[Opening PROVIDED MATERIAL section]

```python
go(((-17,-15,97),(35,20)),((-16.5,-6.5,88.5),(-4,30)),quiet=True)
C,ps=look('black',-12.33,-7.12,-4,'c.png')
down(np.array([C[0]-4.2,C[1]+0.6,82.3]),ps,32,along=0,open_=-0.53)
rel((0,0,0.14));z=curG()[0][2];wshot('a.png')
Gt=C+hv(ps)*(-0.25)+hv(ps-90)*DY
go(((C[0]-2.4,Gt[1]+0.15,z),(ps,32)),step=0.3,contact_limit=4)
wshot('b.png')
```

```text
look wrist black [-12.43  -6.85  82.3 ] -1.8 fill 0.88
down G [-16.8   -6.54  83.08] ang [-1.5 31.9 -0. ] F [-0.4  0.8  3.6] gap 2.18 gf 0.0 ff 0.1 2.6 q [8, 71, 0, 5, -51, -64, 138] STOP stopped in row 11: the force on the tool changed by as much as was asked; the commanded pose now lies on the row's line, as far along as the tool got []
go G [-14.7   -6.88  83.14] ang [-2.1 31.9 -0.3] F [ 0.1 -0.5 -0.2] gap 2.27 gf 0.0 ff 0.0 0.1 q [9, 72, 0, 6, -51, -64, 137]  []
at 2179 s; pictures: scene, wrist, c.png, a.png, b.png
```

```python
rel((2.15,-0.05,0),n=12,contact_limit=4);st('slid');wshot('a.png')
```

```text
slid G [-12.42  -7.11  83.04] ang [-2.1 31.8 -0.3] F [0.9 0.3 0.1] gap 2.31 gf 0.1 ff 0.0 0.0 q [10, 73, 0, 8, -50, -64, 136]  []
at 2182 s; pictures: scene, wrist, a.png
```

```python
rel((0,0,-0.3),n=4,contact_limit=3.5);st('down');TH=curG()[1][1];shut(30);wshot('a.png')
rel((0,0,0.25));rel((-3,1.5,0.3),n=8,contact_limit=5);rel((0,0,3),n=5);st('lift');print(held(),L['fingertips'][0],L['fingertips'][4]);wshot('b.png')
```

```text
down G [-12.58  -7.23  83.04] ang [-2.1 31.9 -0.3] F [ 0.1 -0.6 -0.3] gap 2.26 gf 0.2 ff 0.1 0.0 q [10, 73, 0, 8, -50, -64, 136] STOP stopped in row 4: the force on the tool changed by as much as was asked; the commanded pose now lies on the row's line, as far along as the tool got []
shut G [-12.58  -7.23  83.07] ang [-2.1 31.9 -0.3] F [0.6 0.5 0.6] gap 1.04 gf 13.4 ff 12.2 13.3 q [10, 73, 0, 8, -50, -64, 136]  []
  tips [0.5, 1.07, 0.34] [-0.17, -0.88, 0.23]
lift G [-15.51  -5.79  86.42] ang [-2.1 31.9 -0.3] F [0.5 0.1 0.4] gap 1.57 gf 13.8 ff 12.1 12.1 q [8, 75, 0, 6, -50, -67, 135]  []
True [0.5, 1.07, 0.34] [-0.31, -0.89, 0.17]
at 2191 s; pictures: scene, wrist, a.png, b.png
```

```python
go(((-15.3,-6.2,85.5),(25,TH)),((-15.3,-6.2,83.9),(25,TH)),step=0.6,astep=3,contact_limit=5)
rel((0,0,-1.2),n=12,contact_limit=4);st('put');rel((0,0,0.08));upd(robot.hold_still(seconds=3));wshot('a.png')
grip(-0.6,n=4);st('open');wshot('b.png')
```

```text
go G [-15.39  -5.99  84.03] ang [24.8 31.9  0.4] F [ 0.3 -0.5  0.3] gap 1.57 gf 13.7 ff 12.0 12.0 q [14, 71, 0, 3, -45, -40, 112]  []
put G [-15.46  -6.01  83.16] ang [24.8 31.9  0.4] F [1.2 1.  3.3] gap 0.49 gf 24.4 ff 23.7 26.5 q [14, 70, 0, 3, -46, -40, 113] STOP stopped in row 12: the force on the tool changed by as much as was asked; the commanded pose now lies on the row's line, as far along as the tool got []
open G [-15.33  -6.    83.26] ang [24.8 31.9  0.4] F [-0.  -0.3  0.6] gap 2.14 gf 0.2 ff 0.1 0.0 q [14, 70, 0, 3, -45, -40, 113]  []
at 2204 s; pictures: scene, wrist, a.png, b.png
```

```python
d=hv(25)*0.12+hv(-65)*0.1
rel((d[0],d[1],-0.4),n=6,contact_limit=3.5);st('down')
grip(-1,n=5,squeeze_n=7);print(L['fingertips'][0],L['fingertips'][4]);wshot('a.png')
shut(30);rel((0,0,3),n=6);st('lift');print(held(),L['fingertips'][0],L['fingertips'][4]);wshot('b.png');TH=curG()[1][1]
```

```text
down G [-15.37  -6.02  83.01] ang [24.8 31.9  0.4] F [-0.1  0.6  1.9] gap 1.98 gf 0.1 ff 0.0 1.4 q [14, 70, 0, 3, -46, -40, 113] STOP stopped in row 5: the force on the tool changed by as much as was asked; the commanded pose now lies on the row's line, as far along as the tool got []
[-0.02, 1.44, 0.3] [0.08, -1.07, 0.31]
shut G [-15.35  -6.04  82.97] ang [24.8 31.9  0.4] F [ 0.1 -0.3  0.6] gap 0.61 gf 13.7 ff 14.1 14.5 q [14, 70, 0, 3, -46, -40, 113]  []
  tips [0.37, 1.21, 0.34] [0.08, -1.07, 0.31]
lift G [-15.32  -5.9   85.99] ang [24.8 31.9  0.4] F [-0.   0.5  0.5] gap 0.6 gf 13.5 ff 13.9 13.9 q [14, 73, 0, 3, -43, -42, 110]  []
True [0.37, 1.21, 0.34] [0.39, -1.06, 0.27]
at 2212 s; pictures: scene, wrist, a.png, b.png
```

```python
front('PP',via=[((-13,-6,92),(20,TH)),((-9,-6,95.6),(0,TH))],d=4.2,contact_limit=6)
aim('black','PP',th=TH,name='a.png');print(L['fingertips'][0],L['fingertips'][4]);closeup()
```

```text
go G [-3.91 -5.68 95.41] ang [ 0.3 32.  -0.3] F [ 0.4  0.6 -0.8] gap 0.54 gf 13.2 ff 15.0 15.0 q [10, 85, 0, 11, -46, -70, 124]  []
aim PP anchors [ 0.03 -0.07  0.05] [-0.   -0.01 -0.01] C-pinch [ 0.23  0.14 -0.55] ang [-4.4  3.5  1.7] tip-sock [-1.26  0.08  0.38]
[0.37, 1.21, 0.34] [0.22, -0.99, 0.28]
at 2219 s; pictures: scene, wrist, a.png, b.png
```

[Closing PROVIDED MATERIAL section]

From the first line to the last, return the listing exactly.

```python
go(((-17,-15,97),(35,20)),((-16.5,-6.5,88.5),(-4,30)),quiet=True)
C,ps=look('black',-12.33,-7.12,-4,'c.png')
down(np.array([C[0]-4.2,C[1]+0.6,82.3]),ps,32,along=0,open_=-0.53)
rel((0,0,0.14));z=curG()[0][2];wshot('a.png')
Gt=C+hv(ps)*(-0.25)+hv(ps-90)*DY
go(((C[0]-2.4,Gt[1]+0.15,z),(ps,32)),step=0.3,contact_limit=4)
wshot('b.png')
```

```text
look wrist black [-12.43  -6.85  82.3 ] -1.8 fill 0.88
down G [-16.8   -6.54  83.08] ang [-1.5 31.9 -0. ] F [-0.4  0.8  3.6] gap 2.18 gf 0.0 ff 0.1 2.6 q [8, 71, 0, 5, -51, -64, 138] STOP stopped in row 11: the force on the tool changed by as much as was asked; the commanded pose now lies on the row's line, as far along as the tool got []
go G [-14.7   -6.88  83.14] ang [-2.1 31.9 -0.3] F [ 0.1 -0.5 -0.2] gap 2.27 gf 0.0 ff 0.0 0.1 q [9, 72, 0, 6, -51, -64, 137]  []
at 2179 s; pictures: scene, wrist, c.png, a.png, b.png
```

```python
rel((2.15,-0.05,0),n=12,contact_limit=4);st('slid');wshot('a.png')
```

```text
slid G [-12.42  -7.11  83.04] ang [-2.1 31.8 -0.3] F [0.9 0.3 0.1] gap 2.31 gf 0.1 ff 0.0 0.0 q [10, 73, 0, 8, -50, -64, 136]  []
at 2182 s; pictures: scene, wrist, a.png
```

```python
rel((0,0,-0.3),n=4,contact_limit=3.5);st('down');TH=curG()[1][1];shut(30);wshot('a.png')
rel((0,0,0.25));rel((-3,1.5,0.3),n=8,contact_limit=5);rel((0,0,3),n=5);st('lift');print(held(),L['fingertips'][0],L['fingertips'][4]);wshot('b.png')
```

```text
down G [-12.58  -7.23  83.04] ang [-2.1 31.9 -0.3] F [ 0.1 -0.6 -0.3] gap 2.26 gf 0.2 ff 0.1 0.0 q [10, 73, 0, 8, -50, -64, 136] STOP stopped in row 4: the force on the tool changed by as much as was asked; the commanded pose now lies on the row's line, as far along as the tool got []
shut G [-12.58  -7.23  83.07] ang [-2.1 31.9 -0.3] F [0.6 0.5 0.6] gap 1.04 gf 13.4 ff 12.2 13.3 q [10, 73, 0, 8, -50, -64, 136]  []
  tips [0.5, 1.07, 0.34] [-0.17, -0.88, 0.23]
lift G [-15.51  -5.79  86.42] ang [-2.1 31.9 -0.3] F [0.5 0.1 0.4] gap 1.57 gf 13.8 ff 12.1 12.1 q [8, 75, 0, 6, -50, -67, 135]  []
True [0.5, 1.07, 0.34] [-0.31, -0.89, 0.17]
at 2191 s; pictures: scene, wrist, a.png, b.png
```

```python
go(((-15.3,-6.2,85.5),(25,TH)),((-15.3,-6.2,83.9),(25,TH)),step=0.6,astep=3,contact_limit=5)
rel((0,0,-1.2),n=12,contact_limit=4);st('put');rel((0,0,0.08));upd(robot.hold_still(seconds=3));wshot('a.png')
grip(-0.6,n=4);st('open');wshot('b.png')
```

```text
go G [-15.39  -5.99  84.03] ang [24.8 31.9  0.4] F [ 0.3 -0.5  0.3] gap 1.57 gf 13.7 ff 12.0 12.0 q [14, 71, 0, 3, -45, -40, 112]  []
put G [-15.46  -6.01  83.16] ang [24.8 31.9  0.4] F [1.2 1.  3.3] gap 0.49 gf 24.4 ff 23.7 26.5 q [14, 70, 0, 3, -46, -40, 113] STOP stopped in row 12: the force on the tool changed by as much as was asked; the commanded pose now lies on the row's line, as far along as the tool got []
open G [-15.33  -6.    83.26] ang [24.8 31.9  0.4] F [-0.  -0.3  0.6] gap 2.14 gf 0.2 ff 0.1 0.0 q [14, 70, 0, 3, -45, -40, 113]  []
at 2204 s; pictures: scene, wrist, a.png, b.png
```

```python
d=hv(25)*0.12+hv(-65)*0.1
rel((d[0],d[1],-0.4),n=6,contact_limit=3.5);st('down')
grip(-1,n=5,squeeze_n=7);print(L['fingertips'][0],L['fingertips'][4]);wshot('a.png')
shut(30);rel((0,0,3),n=6);st('lift');print(held(),L['fingertips'][0],L['fingertips'][4]);wshot('b.png');TH=curG()[1][1]
```

```text
down G [-15.37  -6.02  83.01] ang [24.8 31.9  0.4] F [-0.1  0.6  1.9] gap 1.98 gf 0.1 ff 0.0 1.4 q [14, 70, 0, 3, -46, -40, 113] STOP stopped in row 5: the force on the tool changed by as much as was asked; the commanded pose now lies on the row's line, as far along as the tool got []
[-0.02, 1.44, 0.3] [0.08, -1.07, 0.31]
shut G [-15.35  -6.04  82.97] ang [24.8 31.9  0.4] F [ 0.1 -0.3  0.6] gap 0.61 gf 13.7 ff 14.1 14.5 q [14, 70, 0, 3, -46, -40, 113]  []
  tips [0.37, 1.21, 0.34] [0.08, -1.07, 0.31]
lift G [-15.32  -5.9   85.99] ang [24.8 31.9  0.4] F [-0.   0.5  0.5] gap 0.6 gf 13.5 ff 13.9 13.9 q [14, 73, 0, 3, -43, -42, 110]  []
True [0.37, 1.21, 0.34] [0.39, -1.06, 0.27]
at 2212 s; pictures: scene, wrist, a.png, b.png
```

```python
front('PP',via=[((-13,-6,92),(20,TH)),((-9,-6,95.6),(0,TH))],d=4.2,contact_limit=6)
aim('black','PP',th=TH,name='a.png');print(L['fingertips'][0],L['fingertips'][4]);closeup()
```

```text
go G [-3.91 -5.68 95.41] ang [ 0.3 32.  -0.3] F [ 0.4  0.6 -0.8] gap 0.54 gf 13.2 ff 15.0 15.0 q [10, 85, 0, 11, -46, -70, 124]  []
aim PP anchors [ 0.03 -0.07  0.05] [-0.   -0.01 -0.01] C-pinch [ 0.23  0.14 -0.55] ang [-4.4  3.5  1.7] tip-sock [-1.26  0.08  0.38]
[0.37, 1.21, 0.34] [0.22, -0.99, 0.28]
at 2219 s; pictures: scene, wrist, a.png, b.png
```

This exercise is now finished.